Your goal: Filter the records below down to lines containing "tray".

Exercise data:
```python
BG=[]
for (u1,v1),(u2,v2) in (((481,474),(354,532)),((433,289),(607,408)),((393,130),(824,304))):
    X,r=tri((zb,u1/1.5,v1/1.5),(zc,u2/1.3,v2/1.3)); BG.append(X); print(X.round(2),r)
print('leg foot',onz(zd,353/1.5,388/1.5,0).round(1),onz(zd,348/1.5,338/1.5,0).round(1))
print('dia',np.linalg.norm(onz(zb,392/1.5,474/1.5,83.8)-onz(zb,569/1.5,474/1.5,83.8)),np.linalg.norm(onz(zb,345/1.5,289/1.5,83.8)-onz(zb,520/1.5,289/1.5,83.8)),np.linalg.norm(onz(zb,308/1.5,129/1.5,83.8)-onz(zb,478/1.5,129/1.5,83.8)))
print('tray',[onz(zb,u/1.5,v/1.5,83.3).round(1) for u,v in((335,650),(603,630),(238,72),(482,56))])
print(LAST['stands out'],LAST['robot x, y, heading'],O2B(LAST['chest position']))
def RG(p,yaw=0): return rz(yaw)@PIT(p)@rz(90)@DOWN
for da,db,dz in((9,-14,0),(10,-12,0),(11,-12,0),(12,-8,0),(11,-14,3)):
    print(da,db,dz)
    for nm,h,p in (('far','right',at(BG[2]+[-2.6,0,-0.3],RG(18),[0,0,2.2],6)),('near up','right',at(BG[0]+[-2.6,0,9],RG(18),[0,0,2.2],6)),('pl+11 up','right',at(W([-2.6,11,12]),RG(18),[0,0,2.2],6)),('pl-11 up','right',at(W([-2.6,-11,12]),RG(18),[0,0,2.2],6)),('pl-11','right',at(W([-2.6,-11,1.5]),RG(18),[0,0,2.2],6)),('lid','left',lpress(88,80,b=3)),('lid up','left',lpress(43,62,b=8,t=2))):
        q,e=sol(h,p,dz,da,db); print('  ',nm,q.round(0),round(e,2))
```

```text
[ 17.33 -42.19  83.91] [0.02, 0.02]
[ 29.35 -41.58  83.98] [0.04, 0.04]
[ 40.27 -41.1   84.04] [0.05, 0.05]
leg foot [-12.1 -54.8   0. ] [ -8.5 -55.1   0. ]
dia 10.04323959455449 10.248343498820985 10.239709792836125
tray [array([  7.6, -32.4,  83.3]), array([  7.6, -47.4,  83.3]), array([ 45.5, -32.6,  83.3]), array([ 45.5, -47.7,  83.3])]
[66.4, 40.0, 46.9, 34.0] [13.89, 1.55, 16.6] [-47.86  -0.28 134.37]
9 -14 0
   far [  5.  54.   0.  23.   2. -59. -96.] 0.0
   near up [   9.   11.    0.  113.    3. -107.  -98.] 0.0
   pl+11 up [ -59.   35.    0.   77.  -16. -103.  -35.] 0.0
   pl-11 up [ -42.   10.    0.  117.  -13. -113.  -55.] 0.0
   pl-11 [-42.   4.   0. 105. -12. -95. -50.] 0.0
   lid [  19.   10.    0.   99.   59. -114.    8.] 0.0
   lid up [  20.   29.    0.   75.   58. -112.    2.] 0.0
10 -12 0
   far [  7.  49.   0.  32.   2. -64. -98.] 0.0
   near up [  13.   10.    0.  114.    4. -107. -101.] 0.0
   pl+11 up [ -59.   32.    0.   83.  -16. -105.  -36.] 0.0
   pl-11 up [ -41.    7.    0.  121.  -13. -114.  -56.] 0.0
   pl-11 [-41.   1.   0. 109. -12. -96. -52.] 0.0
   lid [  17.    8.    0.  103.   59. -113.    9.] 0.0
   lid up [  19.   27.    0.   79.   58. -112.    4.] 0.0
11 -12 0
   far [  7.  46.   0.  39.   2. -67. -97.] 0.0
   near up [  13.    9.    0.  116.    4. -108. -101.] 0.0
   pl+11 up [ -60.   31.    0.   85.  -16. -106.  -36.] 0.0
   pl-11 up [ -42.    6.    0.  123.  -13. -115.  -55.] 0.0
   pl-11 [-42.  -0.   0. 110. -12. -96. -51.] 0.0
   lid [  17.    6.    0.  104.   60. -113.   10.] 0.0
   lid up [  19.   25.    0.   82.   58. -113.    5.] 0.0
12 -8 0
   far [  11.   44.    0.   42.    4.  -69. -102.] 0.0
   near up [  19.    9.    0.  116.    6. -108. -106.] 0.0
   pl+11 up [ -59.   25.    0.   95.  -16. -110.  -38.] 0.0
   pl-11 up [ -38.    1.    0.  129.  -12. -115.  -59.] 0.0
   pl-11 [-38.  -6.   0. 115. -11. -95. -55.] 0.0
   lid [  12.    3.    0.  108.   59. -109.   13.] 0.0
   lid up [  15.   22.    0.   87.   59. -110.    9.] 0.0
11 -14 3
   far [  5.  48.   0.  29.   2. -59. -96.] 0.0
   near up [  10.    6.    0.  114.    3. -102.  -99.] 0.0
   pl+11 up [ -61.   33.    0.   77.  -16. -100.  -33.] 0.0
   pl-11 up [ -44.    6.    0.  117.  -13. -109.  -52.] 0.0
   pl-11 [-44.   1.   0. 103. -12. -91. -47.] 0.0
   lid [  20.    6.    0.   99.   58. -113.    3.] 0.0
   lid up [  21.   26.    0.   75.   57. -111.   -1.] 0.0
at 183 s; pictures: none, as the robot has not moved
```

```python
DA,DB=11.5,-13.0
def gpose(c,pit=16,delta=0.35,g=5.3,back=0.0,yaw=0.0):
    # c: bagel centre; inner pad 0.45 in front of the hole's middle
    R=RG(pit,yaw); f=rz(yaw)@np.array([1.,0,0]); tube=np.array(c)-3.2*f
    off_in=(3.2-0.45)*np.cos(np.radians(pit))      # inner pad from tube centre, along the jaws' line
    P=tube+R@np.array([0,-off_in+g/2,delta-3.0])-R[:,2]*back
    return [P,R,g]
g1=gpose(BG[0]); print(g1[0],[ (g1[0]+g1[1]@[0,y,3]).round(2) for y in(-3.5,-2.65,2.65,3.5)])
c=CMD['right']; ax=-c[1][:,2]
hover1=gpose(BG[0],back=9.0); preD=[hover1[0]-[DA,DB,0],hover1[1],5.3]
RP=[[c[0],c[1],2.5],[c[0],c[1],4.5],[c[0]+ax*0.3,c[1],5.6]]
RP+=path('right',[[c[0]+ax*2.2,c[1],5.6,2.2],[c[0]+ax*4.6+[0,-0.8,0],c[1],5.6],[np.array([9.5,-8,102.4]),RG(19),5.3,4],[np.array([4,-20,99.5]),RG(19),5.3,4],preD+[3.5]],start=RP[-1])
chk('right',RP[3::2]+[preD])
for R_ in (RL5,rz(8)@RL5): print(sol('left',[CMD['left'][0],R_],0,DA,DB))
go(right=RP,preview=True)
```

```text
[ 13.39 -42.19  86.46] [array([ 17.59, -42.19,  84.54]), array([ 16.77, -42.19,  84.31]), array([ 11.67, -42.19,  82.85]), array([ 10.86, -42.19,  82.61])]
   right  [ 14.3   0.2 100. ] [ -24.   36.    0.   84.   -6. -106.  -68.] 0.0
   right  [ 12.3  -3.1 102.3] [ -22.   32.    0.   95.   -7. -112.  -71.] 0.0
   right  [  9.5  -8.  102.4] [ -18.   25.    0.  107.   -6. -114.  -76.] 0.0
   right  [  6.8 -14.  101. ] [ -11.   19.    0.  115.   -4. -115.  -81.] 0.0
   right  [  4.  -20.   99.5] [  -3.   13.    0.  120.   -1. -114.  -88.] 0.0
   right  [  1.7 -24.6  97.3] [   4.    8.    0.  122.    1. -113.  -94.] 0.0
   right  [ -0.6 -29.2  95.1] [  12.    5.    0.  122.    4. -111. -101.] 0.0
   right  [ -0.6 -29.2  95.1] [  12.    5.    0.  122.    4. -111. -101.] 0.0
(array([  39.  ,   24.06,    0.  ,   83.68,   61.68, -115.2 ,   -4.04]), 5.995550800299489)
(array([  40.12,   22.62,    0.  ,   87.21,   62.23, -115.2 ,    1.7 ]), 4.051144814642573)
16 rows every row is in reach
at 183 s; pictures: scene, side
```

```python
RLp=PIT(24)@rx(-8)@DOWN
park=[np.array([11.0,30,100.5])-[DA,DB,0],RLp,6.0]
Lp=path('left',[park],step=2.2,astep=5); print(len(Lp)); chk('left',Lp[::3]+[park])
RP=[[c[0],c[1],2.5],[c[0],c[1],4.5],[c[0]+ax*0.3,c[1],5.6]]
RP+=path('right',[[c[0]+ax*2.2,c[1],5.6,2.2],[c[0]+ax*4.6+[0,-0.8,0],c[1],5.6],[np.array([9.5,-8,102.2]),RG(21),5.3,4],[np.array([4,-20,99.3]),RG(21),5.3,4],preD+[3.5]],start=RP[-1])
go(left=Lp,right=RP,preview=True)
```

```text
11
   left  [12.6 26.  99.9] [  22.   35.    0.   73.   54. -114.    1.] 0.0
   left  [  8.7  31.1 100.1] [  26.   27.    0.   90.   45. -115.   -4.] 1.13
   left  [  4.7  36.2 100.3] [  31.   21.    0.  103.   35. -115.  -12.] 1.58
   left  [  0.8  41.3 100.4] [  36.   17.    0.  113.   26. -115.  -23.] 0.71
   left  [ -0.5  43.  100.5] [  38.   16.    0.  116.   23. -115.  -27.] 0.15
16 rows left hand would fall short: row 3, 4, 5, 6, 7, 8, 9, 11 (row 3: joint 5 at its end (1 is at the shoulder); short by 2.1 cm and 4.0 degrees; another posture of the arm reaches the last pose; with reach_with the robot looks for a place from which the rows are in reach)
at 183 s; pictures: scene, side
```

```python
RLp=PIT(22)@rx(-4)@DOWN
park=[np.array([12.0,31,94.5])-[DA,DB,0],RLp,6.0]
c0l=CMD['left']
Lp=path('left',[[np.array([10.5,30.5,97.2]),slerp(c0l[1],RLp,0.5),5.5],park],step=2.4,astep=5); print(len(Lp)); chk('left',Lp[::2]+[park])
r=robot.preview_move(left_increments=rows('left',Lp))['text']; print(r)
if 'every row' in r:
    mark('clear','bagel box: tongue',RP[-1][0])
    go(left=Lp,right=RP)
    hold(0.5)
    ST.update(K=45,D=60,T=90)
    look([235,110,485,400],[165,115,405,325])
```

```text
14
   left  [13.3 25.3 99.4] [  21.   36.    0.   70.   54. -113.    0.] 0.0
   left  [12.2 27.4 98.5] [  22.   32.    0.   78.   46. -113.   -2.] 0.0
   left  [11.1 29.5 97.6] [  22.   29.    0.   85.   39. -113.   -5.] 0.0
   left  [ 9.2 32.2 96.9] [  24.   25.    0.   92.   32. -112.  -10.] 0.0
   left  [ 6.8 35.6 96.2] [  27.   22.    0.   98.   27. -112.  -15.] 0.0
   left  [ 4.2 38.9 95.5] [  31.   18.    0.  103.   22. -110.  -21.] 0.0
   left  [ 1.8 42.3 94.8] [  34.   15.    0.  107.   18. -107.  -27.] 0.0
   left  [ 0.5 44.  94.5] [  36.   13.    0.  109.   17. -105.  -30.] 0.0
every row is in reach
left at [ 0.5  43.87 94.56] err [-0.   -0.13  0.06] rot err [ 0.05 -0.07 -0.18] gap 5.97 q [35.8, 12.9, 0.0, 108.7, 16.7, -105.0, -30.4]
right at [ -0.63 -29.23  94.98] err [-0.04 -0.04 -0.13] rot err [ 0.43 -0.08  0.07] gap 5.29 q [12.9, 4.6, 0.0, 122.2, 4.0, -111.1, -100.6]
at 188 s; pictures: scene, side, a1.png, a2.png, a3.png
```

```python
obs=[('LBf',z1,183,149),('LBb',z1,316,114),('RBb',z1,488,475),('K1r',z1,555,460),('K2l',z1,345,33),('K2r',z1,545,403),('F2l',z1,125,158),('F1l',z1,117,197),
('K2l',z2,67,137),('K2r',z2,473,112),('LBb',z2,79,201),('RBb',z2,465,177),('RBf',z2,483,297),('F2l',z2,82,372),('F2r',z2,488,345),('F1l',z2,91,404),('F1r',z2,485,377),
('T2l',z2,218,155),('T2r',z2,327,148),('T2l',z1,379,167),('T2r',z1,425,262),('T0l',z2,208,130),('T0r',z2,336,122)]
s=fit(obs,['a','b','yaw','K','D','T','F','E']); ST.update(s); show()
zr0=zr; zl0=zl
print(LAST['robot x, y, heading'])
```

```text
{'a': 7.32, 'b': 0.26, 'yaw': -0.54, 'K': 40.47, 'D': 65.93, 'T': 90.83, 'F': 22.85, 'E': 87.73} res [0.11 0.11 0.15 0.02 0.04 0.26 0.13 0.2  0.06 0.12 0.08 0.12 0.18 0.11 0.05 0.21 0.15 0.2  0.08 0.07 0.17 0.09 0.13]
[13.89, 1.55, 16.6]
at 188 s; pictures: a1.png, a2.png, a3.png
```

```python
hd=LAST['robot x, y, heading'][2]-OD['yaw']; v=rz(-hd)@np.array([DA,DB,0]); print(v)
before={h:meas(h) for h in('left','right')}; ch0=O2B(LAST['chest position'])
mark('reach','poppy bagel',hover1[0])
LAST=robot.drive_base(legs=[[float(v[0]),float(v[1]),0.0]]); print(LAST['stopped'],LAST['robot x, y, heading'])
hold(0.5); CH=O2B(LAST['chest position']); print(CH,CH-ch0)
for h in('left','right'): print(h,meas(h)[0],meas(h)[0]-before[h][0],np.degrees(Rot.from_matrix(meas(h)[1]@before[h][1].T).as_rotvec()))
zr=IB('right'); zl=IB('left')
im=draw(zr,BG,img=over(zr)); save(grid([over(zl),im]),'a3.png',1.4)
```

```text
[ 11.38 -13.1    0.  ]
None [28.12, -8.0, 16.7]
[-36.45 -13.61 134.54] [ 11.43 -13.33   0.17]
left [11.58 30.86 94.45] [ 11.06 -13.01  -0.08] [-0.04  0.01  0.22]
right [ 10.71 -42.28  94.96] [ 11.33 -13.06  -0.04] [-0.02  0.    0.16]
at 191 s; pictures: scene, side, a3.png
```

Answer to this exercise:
print('tray',[onz(zb,u/1.5,v/1.5,83.3).round(1) for u,v in((335,650),(603,630),(238,72),(482,56))])
tray [array([  7.6, -32.4,  83.3]), array([  7.6, -47.4,  83.3]), array([ 45.5, -32.6,  83.3]), array([ 45.5, -47.7,  83.3])]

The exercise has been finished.